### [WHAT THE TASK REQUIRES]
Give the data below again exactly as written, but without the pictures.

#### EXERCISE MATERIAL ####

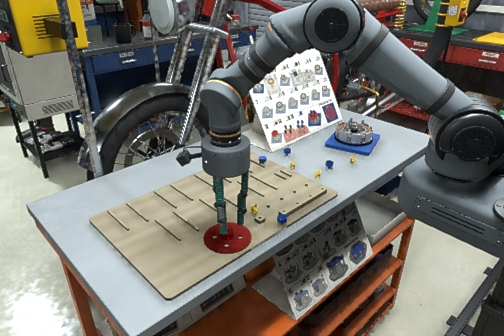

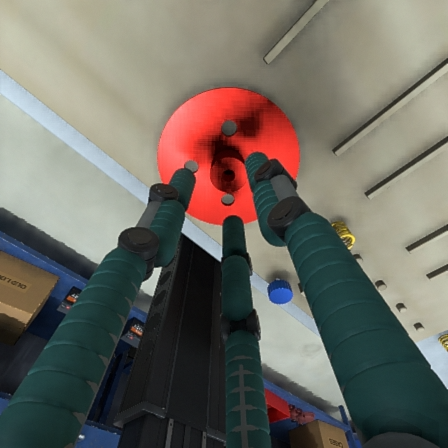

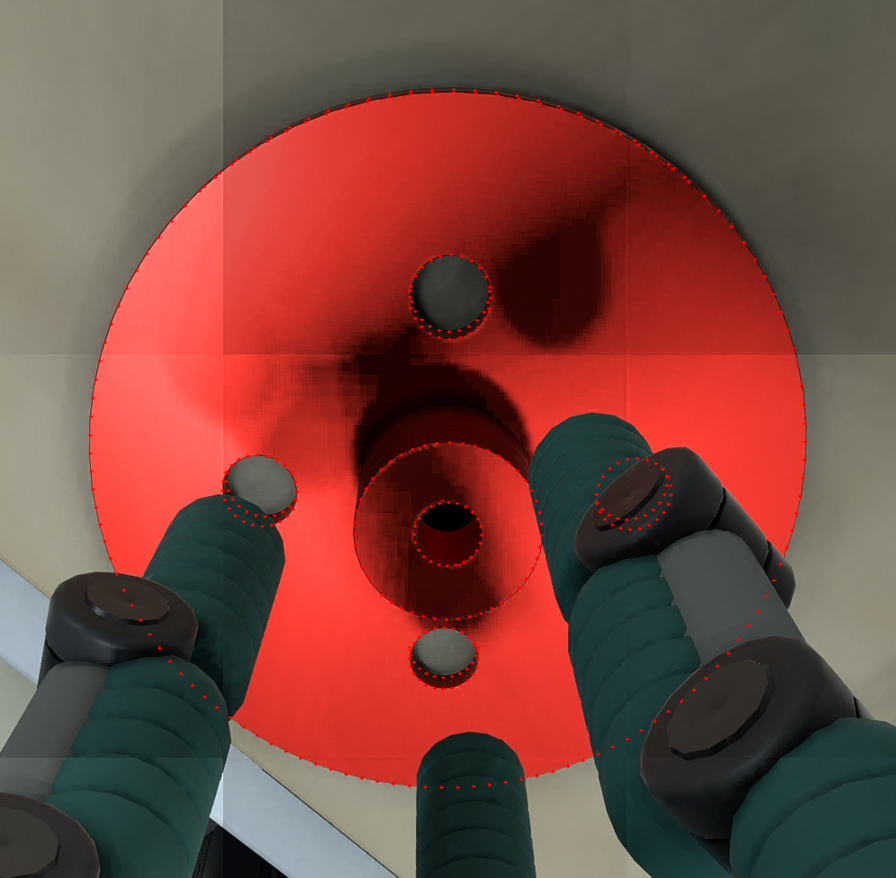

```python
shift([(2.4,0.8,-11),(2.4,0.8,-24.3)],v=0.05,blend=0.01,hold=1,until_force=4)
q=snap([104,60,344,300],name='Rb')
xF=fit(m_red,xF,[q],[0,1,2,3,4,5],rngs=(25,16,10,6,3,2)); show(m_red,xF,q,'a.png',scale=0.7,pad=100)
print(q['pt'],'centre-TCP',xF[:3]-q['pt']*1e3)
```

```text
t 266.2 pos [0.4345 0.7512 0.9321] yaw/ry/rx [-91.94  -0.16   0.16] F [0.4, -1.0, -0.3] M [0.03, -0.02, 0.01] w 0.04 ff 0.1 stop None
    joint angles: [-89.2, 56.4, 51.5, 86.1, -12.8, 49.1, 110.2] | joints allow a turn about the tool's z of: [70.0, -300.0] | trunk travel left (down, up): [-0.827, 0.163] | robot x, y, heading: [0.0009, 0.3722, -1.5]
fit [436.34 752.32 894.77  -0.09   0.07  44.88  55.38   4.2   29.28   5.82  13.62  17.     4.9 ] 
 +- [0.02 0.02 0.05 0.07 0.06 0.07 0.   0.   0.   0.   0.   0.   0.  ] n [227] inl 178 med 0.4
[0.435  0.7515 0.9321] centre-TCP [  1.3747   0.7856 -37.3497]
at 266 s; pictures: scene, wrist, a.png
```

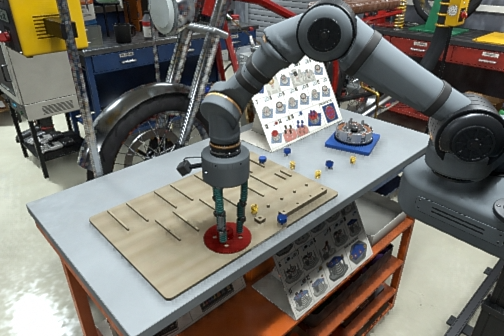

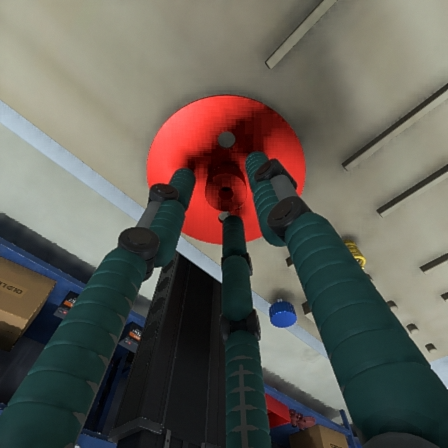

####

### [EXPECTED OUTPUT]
```python
shift([(2.4,0.8,-11),(2.4,0.8,-24.3)],v=0.05,blend=0.01,hold=1,until_force=4)
q=snap([104,60,344,300],name='Rb')
xF=fit(m_red,xF,[q],[0,1,2,3,4,5],rngs=(25,16,10,6,3,2)); show(m_red,xF,q,'a.png',scale=0.7,pad=100)
print(q['pt'],'centre-TCP',xF[:3]-q['pt']*1e3)
```

```text
t 266.2 pos [0.4345 0.7512 0.9321] yaw/ry/rx [-91.94  -0.16   0.16] F [0.4, -1.0, -0.3] M [0.03, -0.02, 0.01] w 0.04 ff 0.1 stop None
    joint angles: [-89.2, 56.4, 51.5, 86.1, -12.8, 49.1, 110.2] | joints allow a turn about the tool's z of: [70.0, -300.0] | trunk travel left (down, up): [-0.827, 0.163] | robot x, y, heading: [0.0009, 0.3722, -1.5]
fit [436.34 752.32 894.77  -0.09   0.07  44.88  55.38   4.2   29.28   5.82  13.62  17.     4.9 ] 
 +- [0.02 0.02 0.05 0.07 0.06 0.07 0.   0.   0.   0.   0.   0.   0.  ] n [227] inl 178 med 0.4
[0.435  0.7515 0.9321] centre-TCP [  1.3747   0.7856 -37.3497]
at 266 s; pictures: scene, wrist, a.png
```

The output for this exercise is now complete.